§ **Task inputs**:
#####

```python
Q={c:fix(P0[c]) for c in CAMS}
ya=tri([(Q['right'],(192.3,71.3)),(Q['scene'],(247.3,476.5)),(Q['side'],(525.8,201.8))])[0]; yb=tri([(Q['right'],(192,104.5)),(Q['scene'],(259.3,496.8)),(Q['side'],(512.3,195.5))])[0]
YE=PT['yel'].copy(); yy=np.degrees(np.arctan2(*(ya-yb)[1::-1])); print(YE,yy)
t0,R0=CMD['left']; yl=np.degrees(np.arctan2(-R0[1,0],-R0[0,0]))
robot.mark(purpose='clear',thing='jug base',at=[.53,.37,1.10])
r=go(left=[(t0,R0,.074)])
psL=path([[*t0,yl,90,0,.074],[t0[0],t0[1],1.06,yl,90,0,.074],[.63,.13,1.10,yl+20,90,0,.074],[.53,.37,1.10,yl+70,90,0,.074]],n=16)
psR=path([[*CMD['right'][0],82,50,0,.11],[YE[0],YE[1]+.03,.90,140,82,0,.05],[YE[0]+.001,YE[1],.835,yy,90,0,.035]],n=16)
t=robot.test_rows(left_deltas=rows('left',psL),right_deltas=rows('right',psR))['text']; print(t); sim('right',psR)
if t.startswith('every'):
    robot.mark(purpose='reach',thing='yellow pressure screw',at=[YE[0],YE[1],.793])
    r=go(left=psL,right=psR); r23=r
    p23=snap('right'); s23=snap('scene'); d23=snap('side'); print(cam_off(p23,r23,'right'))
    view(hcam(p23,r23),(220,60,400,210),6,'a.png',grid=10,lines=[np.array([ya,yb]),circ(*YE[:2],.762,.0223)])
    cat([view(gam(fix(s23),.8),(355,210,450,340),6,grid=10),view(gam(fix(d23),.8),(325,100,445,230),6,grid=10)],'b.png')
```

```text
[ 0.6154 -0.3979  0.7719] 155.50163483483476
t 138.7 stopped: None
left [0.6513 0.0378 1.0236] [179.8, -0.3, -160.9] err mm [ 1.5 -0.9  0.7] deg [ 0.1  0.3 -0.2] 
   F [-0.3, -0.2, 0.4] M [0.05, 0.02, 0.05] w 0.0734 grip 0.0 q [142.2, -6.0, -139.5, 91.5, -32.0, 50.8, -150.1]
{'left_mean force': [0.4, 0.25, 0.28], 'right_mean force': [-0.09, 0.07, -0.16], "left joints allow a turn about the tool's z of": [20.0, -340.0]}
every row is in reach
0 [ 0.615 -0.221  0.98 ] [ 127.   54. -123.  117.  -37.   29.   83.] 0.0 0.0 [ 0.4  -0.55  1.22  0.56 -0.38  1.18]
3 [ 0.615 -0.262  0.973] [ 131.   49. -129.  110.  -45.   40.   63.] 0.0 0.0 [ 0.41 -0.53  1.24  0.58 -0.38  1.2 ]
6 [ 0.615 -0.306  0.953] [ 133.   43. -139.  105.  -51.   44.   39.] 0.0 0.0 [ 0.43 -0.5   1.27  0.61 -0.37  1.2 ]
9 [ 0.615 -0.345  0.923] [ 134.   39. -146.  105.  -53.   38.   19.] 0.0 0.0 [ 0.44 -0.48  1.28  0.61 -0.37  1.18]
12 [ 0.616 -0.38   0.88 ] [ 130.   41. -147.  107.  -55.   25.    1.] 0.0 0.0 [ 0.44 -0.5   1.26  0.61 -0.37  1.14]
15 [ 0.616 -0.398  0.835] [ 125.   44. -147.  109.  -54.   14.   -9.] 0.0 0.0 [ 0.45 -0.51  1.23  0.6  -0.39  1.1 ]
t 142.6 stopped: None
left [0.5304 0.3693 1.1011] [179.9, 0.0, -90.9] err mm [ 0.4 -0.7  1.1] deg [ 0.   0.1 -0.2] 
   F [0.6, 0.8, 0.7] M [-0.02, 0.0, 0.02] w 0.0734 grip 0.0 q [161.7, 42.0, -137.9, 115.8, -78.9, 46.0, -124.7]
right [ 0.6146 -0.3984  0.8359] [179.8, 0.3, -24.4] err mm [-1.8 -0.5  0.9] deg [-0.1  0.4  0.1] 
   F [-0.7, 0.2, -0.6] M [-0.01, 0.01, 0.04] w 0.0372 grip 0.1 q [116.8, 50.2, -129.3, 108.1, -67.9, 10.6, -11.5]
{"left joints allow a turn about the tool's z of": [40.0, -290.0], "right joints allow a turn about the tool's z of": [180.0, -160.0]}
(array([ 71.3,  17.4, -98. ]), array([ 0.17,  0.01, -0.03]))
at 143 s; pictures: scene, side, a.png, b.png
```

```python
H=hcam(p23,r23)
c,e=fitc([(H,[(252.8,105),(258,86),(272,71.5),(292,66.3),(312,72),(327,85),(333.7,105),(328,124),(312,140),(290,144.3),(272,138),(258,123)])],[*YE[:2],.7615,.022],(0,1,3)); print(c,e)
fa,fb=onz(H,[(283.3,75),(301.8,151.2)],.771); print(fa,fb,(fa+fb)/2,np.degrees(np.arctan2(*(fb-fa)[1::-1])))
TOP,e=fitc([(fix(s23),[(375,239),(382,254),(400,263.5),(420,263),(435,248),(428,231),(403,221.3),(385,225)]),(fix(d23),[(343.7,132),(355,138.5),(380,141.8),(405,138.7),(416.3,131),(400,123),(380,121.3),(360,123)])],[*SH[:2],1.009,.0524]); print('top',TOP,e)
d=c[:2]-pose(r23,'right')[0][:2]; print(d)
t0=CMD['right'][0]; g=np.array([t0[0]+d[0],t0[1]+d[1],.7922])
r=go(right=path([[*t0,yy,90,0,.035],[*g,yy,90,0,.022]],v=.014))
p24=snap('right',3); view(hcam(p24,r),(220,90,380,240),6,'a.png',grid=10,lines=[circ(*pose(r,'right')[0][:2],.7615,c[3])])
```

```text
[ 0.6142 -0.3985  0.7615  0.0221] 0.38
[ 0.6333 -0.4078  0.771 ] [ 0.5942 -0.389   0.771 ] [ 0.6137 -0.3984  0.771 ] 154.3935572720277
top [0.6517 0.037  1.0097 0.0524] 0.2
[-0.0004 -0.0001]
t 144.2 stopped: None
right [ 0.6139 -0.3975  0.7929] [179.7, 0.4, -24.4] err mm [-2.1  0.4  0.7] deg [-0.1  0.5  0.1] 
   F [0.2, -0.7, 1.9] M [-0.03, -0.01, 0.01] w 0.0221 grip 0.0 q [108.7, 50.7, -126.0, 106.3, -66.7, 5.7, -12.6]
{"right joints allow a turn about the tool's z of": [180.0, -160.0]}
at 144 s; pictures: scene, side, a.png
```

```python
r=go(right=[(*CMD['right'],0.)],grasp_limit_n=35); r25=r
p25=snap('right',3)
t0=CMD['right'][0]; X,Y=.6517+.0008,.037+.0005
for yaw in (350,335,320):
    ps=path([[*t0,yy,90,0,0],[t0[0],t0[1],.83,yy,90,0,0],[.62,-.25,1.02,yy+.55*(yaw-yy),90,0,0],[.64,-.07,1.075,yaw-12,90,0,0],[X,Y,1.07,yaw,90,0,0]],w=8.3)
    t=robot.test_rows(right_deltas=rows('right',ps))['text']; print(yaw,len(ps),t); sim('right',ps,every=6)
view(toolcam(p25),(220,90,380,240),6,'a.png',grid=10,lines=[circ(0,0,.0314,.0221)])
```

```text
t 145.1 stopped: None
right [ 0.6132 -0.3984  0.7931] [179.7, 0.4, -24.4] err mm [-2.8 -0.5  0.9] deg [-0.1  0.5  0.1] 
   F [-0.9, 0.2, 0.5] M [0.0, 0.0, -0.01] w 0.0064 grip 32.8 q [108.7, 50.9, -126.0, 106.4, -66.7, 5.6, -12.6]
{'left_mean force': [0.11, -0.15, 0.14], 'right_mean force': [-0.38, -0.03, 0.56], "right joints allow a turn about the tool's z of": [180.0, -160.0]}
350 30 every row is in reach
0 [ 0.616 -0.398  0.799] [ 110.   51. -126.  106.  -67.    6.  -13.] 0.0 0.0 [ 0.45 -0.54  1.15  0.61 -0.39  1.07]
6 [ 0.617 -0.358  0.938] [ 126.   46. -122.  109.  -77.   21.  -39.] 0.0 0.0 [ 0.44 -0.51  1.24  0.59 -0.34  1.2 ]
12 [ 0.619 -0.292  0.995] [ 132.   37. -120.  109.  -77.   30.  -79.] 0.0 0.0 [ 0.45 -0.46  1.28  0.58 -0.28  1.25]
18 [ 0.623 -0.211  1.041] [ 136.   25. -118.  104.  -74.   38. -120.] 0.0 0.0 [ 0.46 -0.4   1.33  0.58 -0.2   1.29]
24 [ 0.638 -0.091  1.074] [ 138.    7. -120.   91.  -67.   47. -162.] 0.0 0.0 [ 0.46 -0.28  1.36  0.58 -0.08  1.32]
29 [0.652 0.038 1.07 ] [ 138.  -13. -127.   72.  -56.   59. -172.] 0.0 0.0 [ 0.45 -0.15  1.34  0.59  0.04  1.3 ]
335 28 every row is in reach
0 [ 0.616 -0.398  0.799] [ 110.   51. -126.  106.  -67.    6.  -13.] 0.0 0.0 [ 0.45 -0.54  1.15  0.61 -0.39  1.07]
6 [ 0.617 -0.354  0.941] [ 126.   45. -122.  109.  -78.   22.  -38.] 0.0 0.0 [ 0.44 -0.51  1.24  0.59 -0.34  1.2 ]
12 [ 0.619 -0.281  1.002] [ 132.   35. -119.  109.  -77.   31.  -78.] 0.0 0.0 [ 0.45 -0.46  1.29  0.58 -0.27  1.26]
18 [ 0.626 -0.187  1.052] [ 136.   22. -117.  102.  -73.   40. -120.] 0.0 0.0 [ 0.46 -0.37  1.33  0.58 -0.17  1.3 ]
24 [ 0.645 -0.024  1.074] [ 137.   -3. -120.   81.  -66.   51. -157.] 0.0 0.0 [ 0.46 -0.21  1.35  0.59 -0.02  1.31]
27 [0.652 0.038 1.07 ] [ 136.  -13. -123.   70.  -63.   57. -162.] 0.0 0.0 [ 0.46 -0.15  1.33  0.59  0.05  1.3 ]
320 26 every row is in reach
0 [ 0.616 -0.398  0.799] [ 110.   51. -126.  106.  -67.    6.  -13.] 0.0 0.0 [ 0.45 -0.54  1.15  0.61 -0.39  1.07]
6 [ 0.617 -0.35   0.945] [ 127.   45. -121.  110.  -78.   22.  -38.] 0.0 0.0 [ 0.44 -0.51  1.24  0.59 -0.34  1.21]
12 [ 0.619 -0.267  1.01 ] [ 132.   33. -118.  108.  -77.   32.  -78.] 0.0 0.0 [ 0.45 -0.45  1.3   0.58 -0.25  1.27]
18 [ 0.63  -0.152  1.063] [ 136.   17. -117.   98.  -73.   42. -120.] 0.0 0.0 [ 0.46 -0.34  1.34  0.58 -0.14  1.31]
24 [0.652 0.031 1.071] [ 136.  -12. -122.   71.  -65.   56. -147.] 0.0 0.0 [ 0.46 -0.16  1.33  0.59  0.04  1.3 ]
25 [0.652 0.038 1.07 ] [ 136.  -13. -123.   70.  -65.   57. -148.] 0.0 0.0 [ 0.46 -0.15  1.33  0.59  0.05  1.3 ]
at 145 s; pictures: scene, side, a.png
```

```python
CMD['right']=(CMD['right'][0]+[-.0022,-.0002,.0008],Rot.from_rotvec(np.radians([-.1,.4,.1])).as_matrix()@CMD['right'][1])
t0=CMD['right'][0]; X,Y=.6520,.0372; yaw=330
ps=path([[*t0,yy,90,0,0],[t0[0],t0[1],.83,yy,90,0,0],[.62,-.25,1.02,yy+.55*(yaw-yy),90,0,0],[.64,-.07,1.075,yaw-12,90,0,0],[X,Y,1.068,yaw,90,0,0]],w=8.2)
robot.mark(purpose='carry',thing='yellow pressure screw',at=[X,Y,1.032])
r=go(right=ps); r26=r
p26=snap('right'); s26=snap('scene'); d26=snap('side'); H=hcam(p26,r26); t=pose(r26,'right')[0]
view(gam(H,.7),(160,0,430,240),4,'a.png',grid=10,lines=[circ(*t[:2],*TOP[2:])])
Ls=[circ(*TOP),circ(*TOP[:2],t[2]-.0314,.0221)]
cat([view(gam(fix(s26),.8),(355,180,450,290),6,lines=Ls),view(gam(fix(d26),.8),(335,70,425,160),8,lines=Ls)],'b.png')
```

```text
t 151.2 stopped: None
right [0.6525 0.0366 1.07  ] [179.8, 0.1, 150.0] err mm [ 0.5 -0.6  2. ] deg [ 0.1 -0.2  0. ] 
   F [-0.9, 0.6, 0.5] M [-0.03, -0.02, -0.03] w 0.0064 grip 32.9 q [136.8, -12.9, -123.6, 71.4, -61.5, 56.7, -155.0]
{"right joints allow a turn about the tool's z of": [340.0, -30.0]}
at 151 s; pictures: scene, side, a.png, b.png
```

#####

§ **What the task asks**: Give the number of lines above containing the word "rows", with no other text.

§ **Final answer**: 2